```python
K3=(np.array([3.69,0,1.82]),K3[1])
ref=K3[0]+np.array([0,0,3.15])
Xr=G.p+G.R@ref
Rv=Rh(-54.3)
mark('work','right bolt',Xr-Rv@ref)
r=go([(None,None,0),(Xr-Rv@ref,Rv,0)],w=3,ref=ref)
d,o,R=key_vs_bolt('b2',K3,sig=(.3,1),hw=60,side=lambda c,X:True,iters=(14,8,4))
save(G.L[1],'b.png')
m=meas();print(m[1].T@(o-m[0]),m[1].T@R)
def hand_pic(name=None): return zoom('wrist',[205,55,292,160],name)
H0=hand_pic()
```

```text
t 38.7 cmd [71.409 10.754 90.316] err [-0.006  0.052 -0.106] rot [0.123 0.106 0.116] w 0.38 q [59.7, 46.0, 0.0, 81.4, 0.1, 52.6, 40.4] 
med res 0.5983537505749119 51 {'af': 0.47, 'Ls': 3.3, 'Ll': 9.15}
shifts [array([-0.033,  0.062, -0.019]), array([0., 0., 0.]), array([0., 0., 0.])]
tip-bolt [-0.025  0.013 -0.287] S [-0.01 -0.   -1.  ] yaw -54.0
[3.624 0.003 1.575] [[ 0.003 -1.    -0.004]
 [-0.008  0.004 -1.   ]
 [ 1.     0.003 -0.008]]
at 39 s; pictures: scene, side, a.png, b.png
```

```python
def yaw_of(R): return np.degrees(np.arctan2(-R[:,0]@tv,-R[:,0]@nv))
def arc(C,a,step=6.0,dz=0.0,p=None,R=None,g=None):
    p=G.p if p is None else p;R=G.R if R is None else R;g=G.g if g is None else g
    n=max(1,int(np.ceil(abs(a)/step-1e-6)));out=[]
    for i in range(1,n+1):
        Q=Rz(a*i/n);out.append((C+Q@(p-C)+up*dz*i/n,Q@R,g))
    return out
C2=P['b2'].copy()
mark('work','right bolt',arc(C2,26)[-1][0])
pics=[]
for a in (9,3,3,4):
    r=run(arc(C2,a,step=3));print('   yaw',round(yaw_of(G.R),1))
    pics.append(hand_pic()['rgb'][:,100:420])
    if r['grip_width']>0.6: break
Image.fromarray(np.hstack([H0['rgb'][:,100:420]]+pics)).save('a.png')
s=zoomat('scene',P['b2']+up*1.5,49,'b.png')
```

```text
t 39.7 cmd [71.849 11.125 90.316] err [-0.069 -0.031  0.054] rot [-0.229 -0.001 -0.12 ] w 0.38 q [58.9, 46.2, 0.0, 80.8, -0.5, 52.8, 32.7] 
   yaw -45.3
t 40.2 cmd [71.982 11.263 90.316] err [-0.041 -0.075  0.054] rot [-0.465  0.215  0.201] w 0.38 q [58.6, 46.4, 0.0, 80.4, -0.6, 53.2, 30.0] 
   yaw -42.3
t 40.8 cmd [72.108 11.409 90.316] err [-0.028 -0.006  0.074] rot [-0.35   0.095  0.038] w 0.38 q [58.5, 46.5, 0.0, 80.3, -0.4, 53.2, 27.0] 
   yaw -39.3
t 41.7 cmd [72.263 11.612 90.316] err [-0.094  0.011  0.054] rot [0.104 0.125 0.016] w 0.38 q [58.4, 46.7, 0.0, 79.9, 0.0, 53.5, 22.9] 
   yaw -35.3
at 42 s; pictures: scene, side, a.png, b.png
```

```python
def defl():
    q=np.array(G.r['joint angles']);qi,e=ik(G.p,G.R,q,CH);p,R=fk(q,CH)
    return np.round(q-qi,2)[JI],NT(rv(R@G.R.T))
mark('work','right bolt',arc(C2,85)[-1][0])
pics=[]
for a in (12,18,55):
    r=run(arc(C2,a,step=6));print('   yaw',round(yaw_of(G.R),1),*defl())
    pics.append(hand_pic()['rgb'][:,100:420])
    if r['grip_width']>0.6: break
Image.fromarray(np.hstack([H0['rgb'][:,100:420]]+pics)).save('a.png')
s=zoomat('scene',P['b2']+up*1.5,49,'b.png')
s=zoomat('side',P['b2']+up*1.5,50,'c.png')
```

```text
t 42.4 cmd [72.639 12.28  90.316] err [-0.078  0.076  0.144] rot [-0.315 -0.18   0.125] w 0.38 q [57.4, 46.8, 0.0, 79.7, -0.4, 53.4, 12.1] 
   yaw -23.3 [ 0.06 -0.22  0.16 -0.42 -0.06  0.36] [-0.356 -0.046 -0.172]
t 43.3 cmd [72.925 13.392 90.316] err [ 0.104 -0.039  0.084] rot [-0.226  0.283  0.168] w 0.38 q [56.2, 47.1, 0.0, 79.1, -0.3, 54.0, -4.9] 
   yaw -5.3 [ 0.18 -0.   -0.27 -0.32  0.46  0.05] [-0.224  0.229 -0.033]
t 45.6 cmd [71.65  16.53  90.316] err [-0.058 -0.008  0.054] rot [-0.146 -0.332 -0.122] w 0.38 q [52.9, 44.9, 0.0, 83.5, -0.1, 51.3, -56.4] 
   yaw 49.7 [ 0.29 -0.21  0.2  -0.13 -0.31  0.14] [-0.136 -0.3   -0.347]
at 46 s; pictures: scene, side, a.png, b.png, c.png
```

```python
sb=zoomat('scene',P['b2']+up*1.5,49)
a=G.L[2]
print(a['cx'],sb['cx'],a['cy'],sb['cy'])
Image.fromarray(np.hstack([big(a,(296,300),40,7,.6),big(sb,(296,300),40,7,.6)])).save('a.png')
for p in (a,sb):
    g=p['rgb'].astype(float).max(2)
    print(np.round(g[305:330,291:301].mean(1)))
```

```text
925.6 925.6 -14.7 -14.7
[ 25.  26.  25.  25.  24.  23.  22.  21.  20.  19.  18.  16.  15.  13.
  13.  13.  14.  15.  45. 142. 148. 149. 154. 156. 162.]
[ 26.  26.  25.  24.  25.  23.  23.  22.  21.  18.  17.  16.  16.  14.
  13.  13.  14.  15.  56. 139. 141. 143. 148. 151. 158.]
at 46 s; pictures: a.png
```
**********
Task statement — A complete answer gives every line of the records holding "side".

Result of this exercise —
d,o,R=key_vs_bolt('b2',K3,sig=(.3,1),hw=60,side=lambda c,X:True,iters=(14,8,4))
at 39 s; pictures: scene, side, a.png, b.png
at 42 s; pictures: scene, side, a.png, b.png
s=zoomat('side',P['b2']+up*1.5,50,'c.png')
at 46 s; pictures: scene, side, a.png, b.png, c.png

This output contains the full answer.